It’s official: Putin has just stopped pretending
MAXIM MARMUR/AFP/Getty Images It’s safe to say that no one really expects this December’s Russian elections to be a fair contest. All the same, the Kremlin’s decision to cut the number of international observers invited by two thirds is a particularly brazen demonstration that Vladimir Putin has stopped trying to even appear remotely democratic. Europe’s ...

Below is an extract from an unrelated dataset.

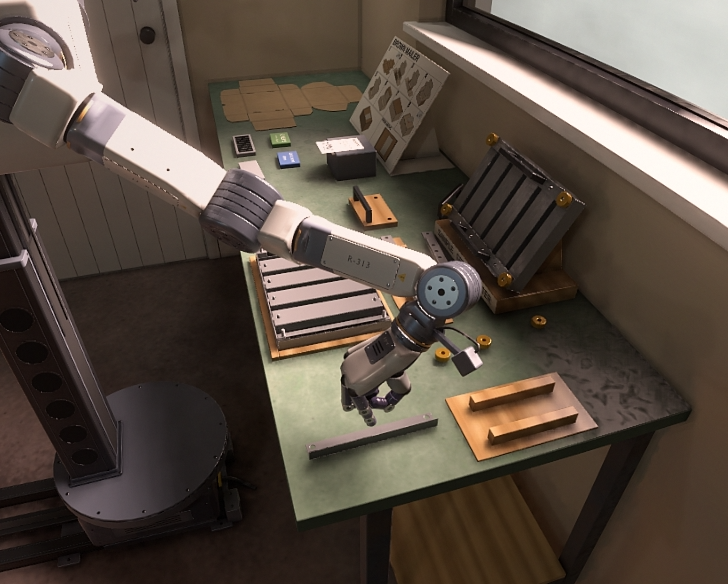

MAXIM MARMUR/AFP/Getty Images
It’s safe to say that no one really expects this December’s Russian elections to be a fair contest. All the same, the Kremlin’s decision to cut the number of international observers invited by two thirds is a particularly brazen demonstration that Vladimir Putin has stopped trying to even appear remotely democratic. Europe’s largest election watchdog, the Organization for Security Cooperation in Europe, has grudgingly accepted Putin’s conditions, having little other choice. Russia is planning to allow 300 to 400 observers to observe polling throughout a country that spans eleven time zones.
It will likely be fewer than that. Since Russia waited until a month before the election to issue its initiation, OSCE and other groups have had to scramble to obtain visas for their observers. Getting a travel visa for Russia is a trying experience under the best of circumstances, but the current regime has proven masterful at using the inefficiency of Russian bureaucracy as a political weapon. Just ask the head of any of the foreign NGOs that operate in Russia and spend about as much time fighting through red tape as they do on advocacy work. If the OSCE folks get anywhere near the 70 observers they want into Russia in time, they’ll be extraordinarily lucky.
All the same, the tactics of intimidation and media blackout that essentially rig Russian elections in favor of the pro-Putin United Russia party are hardly a secret and the world hardly needs OSCE to tell us about them. Putin’s more troubling suggestion may be his proposal that OSCE permanently limit observers in seven other post-Soviet states and ban them from issuing reports until official results are published. Again, it’s not really news that Russia’s leaders feel they have the right to control political outcomes in their “near-abroad,” but they’ve rarely been so forthright about it before. Armenia’s government has already heartily endorsed the proposal.
All the same, Putin thinks that Russia has a lot to teach the West about democracy. At this week’s EU-Russia summit he announced plans to start a Russian-funded think tank to promote democracy and human rights in Europe and counter the influence of western NGOs in his country.
With the aid of grants, the EU helps develop such institutes in Russia. I think the time has come for Russia, given the growth in our financial capabilities, to make its contribution in this sphere as well.”
With oil prices nearing $100 a barrel, Russia’s “financial capabilities” seem to allow Putin to do pretty much whatever he wants.